Tuesday, 14 July 2009

The San Andreas Default?

The State of California is paying people with IOUs, because it is broke. Well, perhaps not broke (Willem Buiter points out its debt levels are comparatively trivial) but stuck with a broken political system. Like a lot of US States it lives under a formal constitutional requirement of having to balance the budget. But since its' political representatives can neither agree the formal definition of a balanced budget nor, especially, agree a budget which requires a 2/3rds majority in each of their two State houses, it is paying people with what Buiter calls 'funny money'.

Paul Solman summarises the impasse:

"California is desperate. Like so many of us, it lived beyond its means, or taxed below its spending, or both. Three classes are now resisting the reckoning: those who "spent" the money and owe the shortfall (taxpayers); those on whom the money was spent (employees, vendors, other recipients of state funds); and those who loaned the state money (bondholders). Understandably, no class wants to take the hit, or take the hit first. For political reasons at least, the Obama administration is reluctant to come to the rescue...."
Buiter reckons the only way out is direct rule from Washington, though the comment on his blog suggests he has a bit of a tin ear for American constitutional niceties and, ahem, 'States Rights' to coin an unfortunate phrase. (Which doesn't mean he can't still be right on this point). He says,
"When the banks stop accepting the IOUs except possibly at massive discounts, which will happen soon unless an early resolution of the budgetary stalemate is achieved, the state of California will close down for business. Municipalities and counties dependent on state funds will follow suit. Before long the teachers won’t teach, the fire fighters won’t fight fires, the police won’t maintain law and order and neither garbage nor taxes will get collected. It will be a grand Hobbesian experiment."
Hence his expectation of federal intervention.
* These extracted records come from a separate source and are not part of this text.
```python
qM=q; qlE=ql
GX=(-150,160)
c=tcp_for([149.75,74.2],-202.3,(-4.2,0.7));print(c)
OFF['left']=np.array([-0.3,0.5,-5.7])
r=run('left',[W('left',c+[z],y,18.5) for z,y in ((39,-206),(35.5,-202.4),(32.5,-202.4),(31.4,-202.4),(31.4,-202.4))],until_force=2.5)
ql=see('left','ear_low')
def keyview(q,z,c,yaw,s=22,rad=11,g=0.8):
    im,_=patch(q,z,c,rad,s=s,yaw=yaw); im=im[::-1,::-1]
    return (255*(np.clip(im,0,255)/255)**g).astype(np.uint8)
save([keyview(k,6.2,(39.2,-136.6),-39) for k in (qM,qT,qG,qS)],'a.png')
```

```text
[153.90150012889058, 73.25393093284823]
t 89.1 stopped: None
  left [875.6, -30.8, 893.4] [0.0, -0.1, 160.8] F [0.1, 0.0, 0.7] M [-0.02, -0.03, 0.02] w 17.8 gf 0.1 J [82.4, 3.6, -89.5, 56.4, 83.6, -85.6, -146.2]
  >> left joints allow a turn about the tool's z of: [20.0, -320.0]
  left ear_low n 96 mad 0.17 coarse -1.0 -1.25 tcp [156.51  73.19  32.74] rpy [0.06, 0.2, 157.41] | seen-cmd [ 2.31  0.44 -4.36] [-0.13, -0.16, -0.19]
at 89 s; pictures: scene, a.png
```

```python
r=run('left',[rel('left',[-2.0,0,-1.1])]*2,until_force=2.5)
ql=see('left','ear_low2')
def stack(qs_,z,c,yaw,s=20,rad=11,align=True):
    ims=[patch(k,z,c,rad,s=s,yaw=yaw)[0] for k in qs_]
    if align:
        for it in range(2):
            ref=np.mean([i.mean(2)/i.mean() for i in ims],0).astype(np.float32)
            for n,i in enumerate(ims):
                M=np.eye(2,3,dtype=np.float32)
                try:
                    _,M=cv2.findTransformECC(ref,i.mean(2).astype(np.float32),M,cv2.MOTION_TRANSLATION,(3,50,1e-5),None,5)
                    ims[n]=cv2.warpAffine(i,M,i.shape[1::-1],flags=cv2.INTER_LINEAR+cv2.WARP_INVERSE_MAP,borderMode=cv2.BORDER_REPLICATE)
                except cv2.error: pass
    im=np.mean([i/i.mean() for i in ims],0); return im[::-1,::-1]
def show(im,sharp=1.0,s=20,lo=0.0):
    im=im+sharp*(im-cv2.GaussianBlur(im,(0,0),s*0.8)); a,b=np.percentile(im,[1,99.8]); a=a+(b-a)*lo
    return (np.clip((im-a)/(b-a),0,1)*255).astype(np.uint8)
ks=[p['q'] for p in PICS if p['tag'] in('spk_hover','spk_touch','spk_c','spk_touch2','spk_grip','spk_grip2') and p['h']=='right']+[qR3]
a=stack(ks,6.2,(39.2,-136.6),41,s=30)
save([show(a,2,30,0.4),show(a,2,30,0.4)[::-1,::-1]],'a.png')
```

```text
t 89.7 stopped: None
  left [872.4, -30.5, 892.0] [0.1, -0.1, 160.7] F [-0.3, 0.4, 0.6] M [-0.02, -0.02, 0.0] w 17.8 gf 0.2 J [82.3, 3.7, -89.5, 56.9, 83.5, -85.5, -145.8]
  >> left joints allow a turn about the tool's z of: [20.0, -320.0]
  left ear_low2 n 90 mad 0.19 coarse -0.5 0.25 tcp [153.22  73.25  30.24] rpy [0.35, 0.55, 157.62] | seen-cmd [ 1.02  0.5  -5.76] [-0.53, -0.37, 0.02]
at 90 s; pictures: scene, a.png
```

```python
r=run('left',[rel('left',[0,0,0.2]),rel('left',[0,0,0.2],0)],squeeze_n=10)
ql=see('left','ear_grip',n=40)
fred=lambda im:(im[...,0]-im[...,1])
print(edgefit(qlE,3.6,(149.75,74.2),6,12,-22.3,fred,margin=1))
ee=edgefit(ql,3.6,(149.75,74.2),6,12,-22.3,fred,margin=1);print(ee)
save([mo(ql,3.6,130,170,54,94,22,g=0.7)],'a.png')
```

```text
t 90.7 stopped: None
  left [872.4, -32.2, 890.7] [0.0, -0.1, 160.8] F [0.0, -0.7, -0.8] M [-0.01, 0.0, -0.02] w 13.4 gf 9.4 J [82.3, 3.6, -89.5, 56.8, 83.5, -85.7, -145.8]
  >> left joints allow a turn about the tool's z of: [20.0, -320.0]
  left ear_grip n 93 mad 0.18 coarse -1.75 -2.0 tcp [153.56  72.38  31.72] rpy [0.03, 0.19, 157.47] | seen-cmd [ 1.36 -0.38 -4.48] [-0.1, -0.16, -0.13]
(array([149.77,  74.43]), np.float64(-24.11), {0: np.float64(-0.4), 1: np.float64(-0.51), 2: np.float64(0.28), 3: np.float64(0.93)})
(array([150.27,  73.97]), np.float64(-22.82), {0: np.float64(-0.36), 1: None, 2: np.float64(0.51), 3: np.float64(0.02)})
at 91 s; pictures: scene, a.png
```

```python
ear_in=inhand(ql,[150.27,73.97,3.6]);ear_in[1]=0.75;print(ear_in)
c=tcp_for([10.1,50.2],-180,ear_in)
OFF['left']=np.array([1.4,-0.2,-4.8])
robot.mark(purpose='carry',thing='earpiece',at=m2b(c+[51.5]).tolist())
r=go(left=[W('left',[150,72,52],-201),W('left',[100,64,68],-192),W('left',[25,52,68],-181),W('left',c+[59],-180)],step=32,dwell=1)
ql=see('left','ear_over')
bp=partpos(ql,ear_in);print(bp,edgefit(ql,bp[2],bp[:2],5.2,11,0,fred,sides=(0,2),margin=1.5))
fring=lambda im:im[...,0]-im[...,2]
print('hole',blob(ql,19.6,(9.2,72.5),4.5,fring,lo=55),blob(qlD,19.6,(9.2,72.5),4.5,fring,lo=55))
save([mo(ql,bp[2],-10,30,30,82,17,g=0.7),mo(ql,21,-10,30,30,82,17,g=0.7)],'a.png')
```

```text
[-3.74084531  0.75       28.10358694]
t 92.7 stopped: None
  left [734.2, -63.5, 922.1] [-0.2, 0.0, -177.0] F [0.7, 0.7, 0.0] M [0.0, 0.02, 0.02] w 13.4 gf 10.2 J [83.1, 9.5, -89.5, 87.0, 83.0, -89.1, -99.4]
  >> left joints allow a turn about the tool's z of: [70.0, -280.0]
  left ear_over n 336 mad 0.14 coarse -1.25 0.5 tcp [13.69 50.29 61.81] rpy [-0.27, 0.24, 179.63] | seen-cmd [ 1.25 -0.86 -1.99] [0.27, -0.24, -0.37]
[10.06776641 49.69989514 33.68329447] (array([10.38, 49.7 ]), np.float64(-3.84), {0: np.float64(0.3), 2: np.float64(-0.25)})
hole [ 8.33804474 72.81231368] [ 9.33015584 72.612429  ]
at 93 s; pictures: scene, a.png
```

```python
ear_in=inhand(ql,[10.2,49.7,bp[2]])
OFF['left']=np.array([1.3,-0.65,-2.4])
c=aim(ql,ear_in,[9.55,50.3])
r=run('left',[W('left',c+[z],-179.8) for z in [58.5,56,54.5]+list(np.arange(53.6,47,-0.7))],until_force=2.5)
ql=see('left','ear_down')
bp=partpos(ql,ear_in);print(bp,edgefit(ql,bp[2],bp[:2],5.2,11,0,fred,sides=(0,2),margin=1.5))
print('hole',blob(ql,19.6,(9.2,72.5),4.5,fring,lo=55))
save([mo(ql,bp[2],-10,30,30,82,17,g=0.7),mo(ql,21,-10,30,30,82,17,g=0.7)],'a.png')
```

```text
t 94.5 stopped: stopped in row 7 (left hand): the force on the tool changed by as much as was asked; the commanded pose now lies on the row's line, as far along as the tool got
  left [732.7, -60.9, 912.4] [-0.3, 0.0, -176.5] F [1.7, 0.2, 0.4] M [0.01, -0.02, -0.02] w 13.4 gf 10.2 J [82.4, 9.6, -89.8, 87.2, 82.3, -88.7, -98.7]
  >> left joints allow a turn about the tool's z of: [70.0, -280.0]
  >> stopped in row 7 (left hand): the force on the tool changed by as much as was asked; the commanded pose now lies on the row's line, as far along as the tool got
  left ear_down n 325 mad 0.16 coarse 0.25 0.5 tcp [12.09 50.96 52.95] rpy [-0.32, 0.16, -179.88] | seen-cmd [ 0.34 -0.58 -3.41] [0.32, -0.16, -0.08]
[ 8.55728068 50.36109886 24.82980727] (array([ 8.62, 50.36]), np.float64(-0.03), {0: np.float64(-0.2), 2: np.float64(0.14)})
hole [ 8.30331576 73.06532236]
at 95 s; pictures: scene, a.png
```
But the really interesting question, at least for a saddo like me, is whether these IOUs constitute money. Mark Thoma discusses this point, and the comments on his post educate this Brit on one of the less well known passages of the US Constitution,

"Article I, Section 10 of the US Constitution:

Powers prohibited of States

No State shall enter into any Treaty, Alliance, or Confederation; grant Letters of Marque and Reprisal; coin Money; emit Bills of Credit*; make any Thing but gold and silver Coin a Tender in Payment of Debts; pass any Bill of Attainder, ex post facto Law, or Law impairing the Obligation of Contracts, or grant any Title of Nobility." (my emphasis)

So, on one reading, there's no need to wait for Willem Buiter's 'grand Hobbesian experiment': California has already declared Independence and it's time for Obama to send in the troops and restore the Union.